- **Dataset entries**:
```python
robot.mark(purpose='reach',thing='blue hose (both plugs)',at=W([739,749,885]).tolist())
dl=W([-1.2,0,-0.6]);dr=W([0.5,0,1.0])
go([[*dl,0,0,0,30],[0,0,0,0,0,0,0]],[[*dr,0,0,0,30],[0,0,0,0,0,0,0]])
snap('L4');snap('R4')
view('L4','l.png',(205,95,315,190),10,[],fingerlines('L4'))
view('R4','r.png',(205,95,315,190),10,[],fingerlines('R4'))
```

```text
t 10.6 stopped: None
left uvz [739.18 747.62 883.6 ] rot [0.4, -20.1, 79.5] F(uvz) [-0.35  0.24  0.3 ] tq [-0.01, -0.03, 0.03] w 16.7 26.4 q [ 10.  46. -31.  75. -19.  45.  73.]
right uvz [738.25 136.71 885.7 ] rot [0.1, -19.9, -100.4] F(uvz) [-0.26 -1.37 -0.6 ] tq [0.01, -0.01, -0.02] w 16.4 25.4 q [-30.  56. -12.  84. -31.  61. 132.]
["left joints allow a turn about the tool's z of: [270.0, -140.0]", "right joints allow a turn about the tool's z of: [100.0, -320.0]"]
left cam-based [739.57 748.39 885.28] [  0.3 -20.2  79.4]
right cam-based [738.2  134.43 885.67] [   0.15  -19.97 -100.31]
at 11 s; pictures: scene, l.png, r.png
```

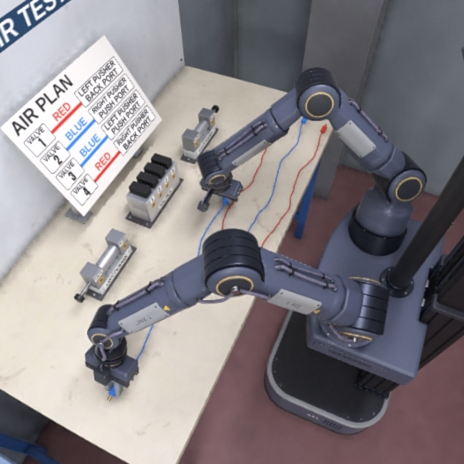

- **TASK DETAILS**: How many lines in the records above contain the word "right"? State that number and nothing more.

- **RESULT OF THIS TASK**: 3